マンガアプリの抗議が一番怖いのは、読者でも団体でも、ある意味行政でもなく、アプリを出すAppleやGoogleの倫理基準から外れてリジェクトされること。で、それをされないような反応、すなわち「過度な自主規制」になっているのかもしれない。
— 中杜カズサ (@nakakzs) 2015, 3月 18
「境界のないセカイ」に関する連載終了周りは、「圧力を かけていないと 圧力を」という良くわからない主張が堂々となされているあたりも合わせ、色々と込み入っているし、以前の「お掃除ロボット」周りでかなり幻滅させられたので、現時点ではホールドとして。それに絡んで、以前からぼんやりと考えていたことの指摘があったので、それをまとめる形で。
先行記事でも触れている「報道、一部の記者や編集部が、自分達の裁量のみで司法権的な権限を事実上有し、未成年者への更なる断罪に相当する実名報道の有無を決めることは許されるのか。そのような問題が発生しないようにするのも、一律『やっちゃダメだろ』的な取り決めでは無いのか」的な話と同じで。配信側が少数に絞られたり、過度な権限を持つようになると、その力が暴走する、(不特定多数が守らねばならない法令とは別の)自らの論理・倫理を絶対真理として行動するようになるリスクが生じている。

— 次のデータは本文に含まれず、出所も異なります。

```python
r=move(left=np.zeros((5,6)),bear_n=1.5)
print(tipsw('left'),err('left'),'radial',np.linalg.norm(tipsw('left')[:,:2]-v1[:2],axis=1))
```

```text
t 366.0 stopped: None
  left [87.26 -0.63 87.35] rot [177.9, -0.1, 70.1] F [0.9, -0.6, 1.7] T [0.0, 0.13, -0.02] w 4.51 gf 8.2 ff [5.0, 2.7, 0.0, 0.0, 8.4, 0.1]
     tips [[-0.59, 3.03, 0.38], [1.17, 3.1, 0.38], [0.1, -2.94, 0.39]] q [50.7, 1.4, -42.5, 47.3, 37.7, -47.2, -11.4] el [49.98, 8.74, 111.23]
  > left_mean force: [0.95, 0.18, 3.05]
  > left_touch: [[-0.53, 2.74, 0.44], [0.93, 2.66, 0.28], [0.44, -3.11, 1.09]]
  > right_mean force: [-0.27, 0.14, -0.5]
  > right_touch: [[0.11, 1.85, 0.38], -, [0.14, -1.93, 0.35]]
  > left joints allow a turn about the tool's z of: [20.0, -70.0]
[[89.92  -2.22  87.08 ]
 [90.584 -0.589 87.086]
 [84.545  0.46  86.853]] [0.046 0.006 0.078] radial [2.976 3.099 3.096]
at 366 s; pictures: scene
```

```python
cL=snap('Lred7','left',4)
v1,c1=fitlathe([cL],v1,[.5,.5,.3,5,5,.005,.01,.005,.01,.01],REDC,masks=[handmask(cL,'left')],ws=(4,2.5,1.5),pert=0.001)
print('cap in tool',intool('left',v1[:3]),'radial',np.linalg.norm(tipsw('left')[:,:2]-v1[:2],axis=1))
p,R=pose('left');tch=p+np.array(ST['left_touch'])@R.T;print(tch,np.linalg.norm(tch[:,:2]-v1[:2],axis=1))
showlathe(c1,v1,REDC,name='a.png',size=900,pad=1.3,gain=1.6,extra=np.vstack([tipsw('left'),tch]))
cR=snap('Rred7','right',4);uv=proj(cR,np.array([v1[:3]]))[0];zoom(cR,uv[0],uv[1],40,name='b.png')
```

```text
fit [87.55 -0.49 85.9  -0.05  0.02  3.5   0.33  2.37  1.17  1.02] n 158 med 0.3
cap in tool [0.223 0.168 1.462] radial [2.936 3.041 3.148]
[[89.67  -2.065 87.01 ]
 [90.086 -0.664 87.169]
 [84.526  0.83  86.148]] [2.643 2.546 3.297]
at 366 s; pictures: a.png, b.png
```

結局法令が皆のルールとして通用するのは、それを破ると刑罰を受けるという決まりがあるから。だったらそれと同じ構図で、破ったら刑罰を受けるような仕組みがあれば、その分野では仕組みを持つ側が法的なものになるのでは。まぁ、どのようなシステムでもそれはあるのだけれど(例えばゲームだってそうだよね)、その権限が強くなり、不特定多数に影響を及ぼす状態は、いかがなものだろうか......という感はある。
そういうことがあるから、電子書籍を一つのプラットフォーム、しかも海外の会社に委ねるのは危険だって前から思ってるし、そのために日本の出版社の電子書籍にもがんばってほしいのだが。まあ混迷で10年と。
— 中杜カズサ (@nakakzs) 2015, 3月 18
結局のところ、AppleやGoogleを回避して表現を出せる手段を構築出来ないと、このリジェクトを恐れての似たような件は、あらゆる方面でまた生まれそうな気がする。
— 中杜カズサ (@nakakzs) 2015, 3月 18
ぶっちゃけエロマンガとか完全にアプリとして引っかかるもののほうが、たとえばDMMみたいに割り切ってGooglePlay通さないとかしちゃえるから、今のところ電子書籍マンガでは自由度が高いのかもしれない。
— 中杜カズサ (@nakakzs) 2015, 3月 18
そんな理由で電子書籍そのものなりアプリ通すなりでApple通さないとダメなiOSは、日本のマンガ配信には向いてないと思う。Androidなら公式アプリショップ通さなくてもわりと簡単なので(iOSも脱獄はあるにはあるが一般的とは言えない)。本来ならそこに日本製端末がいて欲しかった。
— 中杜カズサ (@nakakzs) 2015, 3月 18
これも『境界のないセカイ』問題と同じで、本当に恐れているのはアプリ毎Appleにリジェクトされてしまうという意識から起こる『過度な自主規制』なんじゃないかなあ。 / "comico(コミコ)がなぜか同性同士の..." http://t.co/8zPQ56C13k #マンガ #表現規制
— 中杜カズサ (@nakakzs) 2015, 3月 18
これは検索エンジン周りでもすでに多分に起きているのだれど、ワールドワイド基準のインフラを使うことで、世界に窓が開かれうるのと共に、物差しも世界基準のものが使われる。対象は日本だけ、特定文化圏だけという前提のもとで作品を創っても、そのインフラは利用できない。んじゃその文化圏だけのインフラを使えばいいじゃん、ということになるけれど、それが無かったらどうしよう......という次第。
そしてさらに、そのインフラの正当性、物差しが正しいか否かに関しては、概してその企業の倫理観「のみ」で判断されてしまう。社会論理、通念に即した判断をしてくれるハズだ? 例えば先日のFacebookの広告周りの話一つをとっても、善意(に見える)の暴走が実の所悪意でしかないってことは多分にあるんだよね。
「境界のないセカイ」そのものの問題は関連方面の各種団体の挙動と共に色々と見ていく必要はあるのだろうけど、それと共にこの「独善ルール」、とりわけ電子出版周りに関してはちょいと考える必要があるのかもしれないな。